Dilbar Hussain

Personal information
- Born: 20 February 1993 (age 32) Faisalabad, Punjab, Pakistan
- Batting: Right-handed
- Bowling: Right-arm fast-medium
- Role: Bowling all-rounder

Domestic team information
- 2020: Melbourne Stars
- 2023-present: Lahore Qalandars
- 2020–21: Southern Punjab

Career statistics
| Competition | FC | T20 |
| Matches | 1 | 18 |
| Runs scored | 0 | 29 |
| Batting average | 0.00 | 29.00 |
| 100s/50s | 0/0 | 0/0 |
| Top score | 0 | 13* |
| Balls bowled | 186 | 332 |
| Wickets | 3 | 21 |
| Bowling average | 43.00 | 23.95 |
| 5 wickets in innings | 0 | 0 |
| 10 wickets in match | 0 | 0 |
| Best bowling | 2/39 | 4/24 |
| Catches/stumpings | 1/0 | 3/0 |
- Source: Cricinfo, 4 October 2021

= Dilbar Hussain =

Pakistani cricketer (born 1993)

Dilbar Hussain (born 20 February 1993) is a Pakistani cricketer. He made his Twenty20 debut on 25 January 2020, for the Melbourne Stars in the 2019–20 Big Bash League season. He was brought into the team's squad as a replacement for Haris Rauf, who was called up for international duty with Pakistan.

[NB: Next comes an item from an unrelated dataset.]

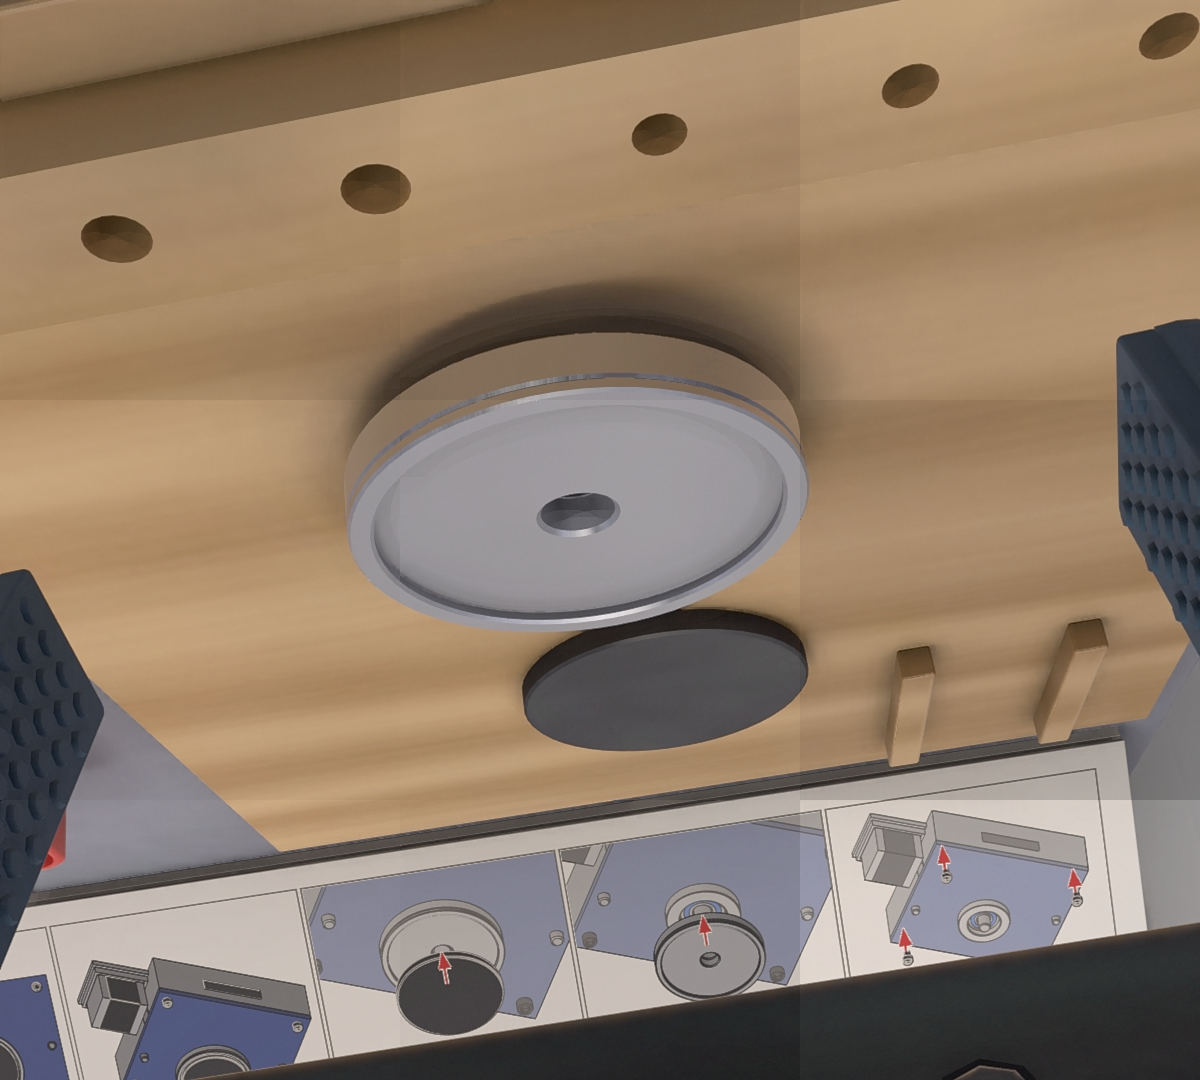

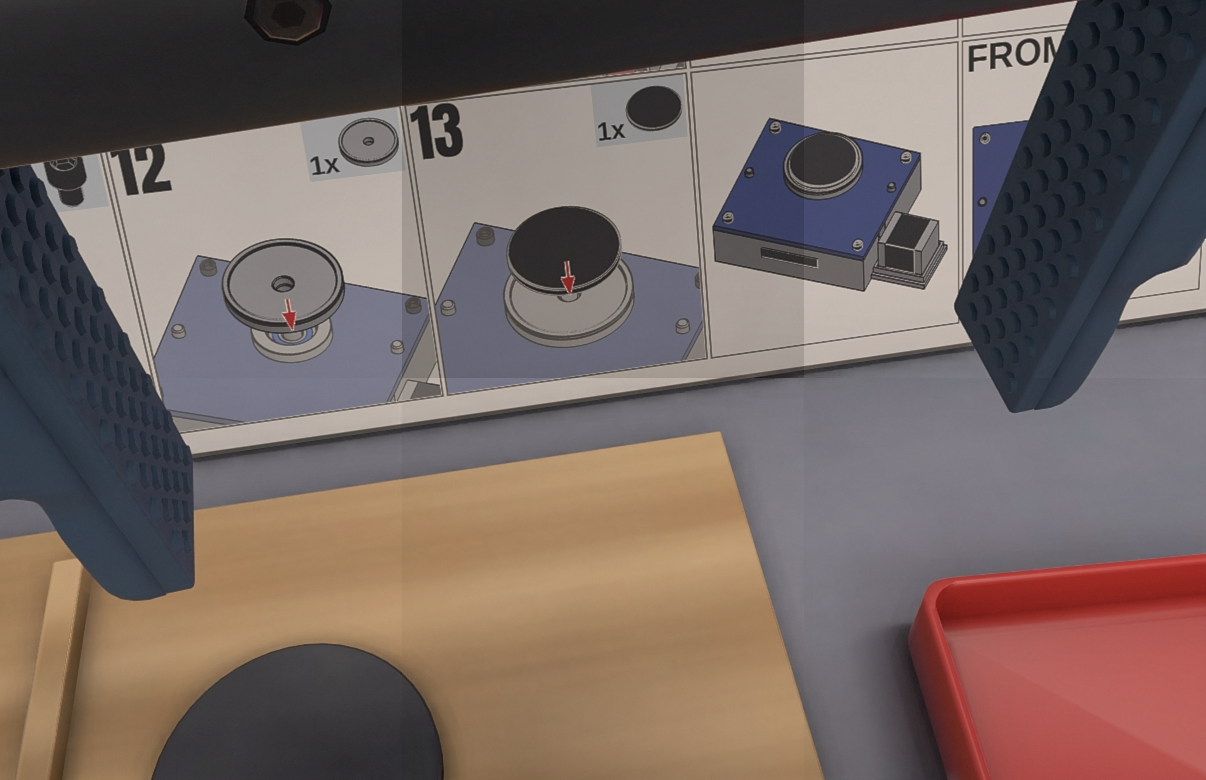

He was part of the Lahore Qalandars' Players Development Program squad after previously working on agricultural land in his village near Faisalabad. He impressed Qalandars coach Aaqib Javed in his first hard-ball game in Faisalabad, Punjab in 2018 and toured Australia with the Qalandars development squad in the same year. He made his first-class debut on 31 October 2020, for Southern Punjab, in the 2020–21 Quaid-e-Azam Trophy.

==Early life==
Born in a village of Tehsil Jaranwala Faisalabad District, Punjab, Pakistan, he used to work on his agricultural land there before getting his first professional cricket contract. His father is a farmer.